The cam over which the rope passes can be replaced once it becomes worn at a
very reasonable cost. One of the advantages of the Stop over other devices is
that is doesn't induce a coil in the rope, which results in longer rope life
and helps prevent the rope from tangling when it is thrown off a drop. An
added benefit of the stop is that the Auto-Lock feature allows the descender
to be used as an ascender should the need arise. At just over 325 grams you
hardly notice the stop in you pack or on your belt. The price tag is higher
than most other devices in the group at $67.00, but the functionality warrants
the cost. The Stop will handle 9-11 mm rope, smaller rope diameters will work,
but the Auto-Lock feature is no longer active.
Back to list
Petzl Huit
The Huit is similar to a standard figure 8 with the only two significant
differences being the rectangular shape of the large ring and the plastic
covered tab on the top. Petzl claims that the Huit does not twist the ropes,
which I found to be mostly true. The Huit did induce a small amount of coil
into the rope, but it was minimal and insignificant when compared with
standard figure 8's. Hooking on the Huit is simple and fast, but it does
require the device to be removed from your carabiner, which could result
in the device being dropped. Rope feed through the Huit is quick and easy.
With dry 10.5 mm rope I felt that I had to really crank of the brake end
to stop. The plastic coated tab on the top of the Huit gives you a place
to hold while disconnecting from the rope without burning your hands.
After a long rappel I couldn't detect any significant heat on the surface
of the tab. In contrast, the SMC Straight 8 was plenty hot after longer
rappels, and you have no choice but to grab right onto the business part
of the device. The Huit is fairly light at 100 grams and may be carried
as a back-up device. The Huit can be used on single or double ropes from
8-12 mm. The price tag of $16.50 makes the Huit an economical choice.
Back to list
Petzl Rack
Widely used in caving, the Petzl Rack has distinct advantages over many
other rappel devices. It is because of these advantages that the Rack
was one of my favorite devices in the group. Perhaps the biggest advantage
of the Rack is that friction on the rope can be adjusted in mid-rappel
while the device is loaded. This is accomplished by simply swinging the
brake bars into the open or closed position. The device can remain clipped
to your carabiner while hooking into the rope eliminating the possibility
you might drop it. The rack is very easy to lock off and I found that with
exception to the Stop, the Rack was the most versatile device in the group.

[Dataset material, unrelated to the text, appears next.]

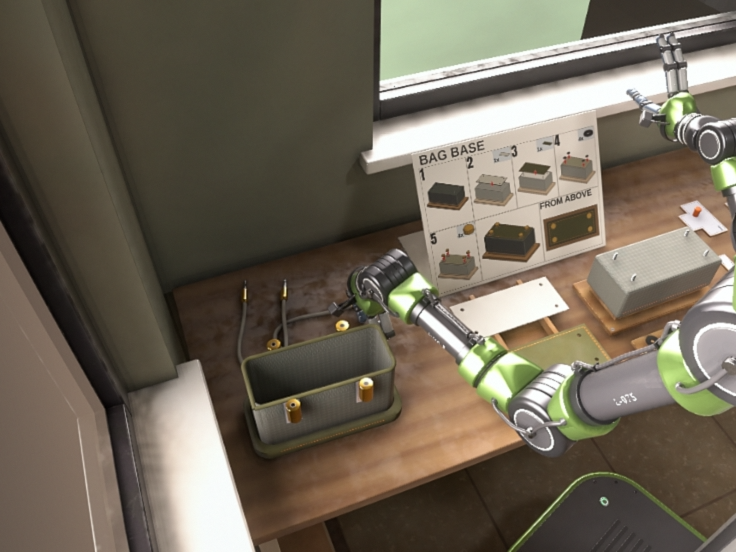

Rope feed through the Rack is like a pulley, very, very smooth. Only minimum
effort is required for braking. The Rack will handle 9-13 mm single or 8-11
mm double ropes. One of the downfalls of the Rack is the weight. At 470 grams
it is one of the heavier devices in the group. The Petzl Rack is not rated
for rescue or lowering, only as an individual rappel device. When weight is
not a significant issue and control is essential, the Rack is a must have.
The Rack is reasonably priced at $62.00.
Back to list
Petzl I.D. (Industrial Descender)
While not typically used for sport activities, I decided to try out the
I.D. because of its features. I was not disappointed. The I.D. is one
of the heavier devices in the group at 530 grams, which may explain its
absence on sporting shelves. The I.D. can be locked off by rotating the
handle clockwise until it stops. When the handle is rotated counter-clockwise
from the locked position the cam releases allowing the device to move
down the rope. A nice feature on the I.D. is the panic lock. If you let
go of the device while descending the cam will rotate stopping the fall.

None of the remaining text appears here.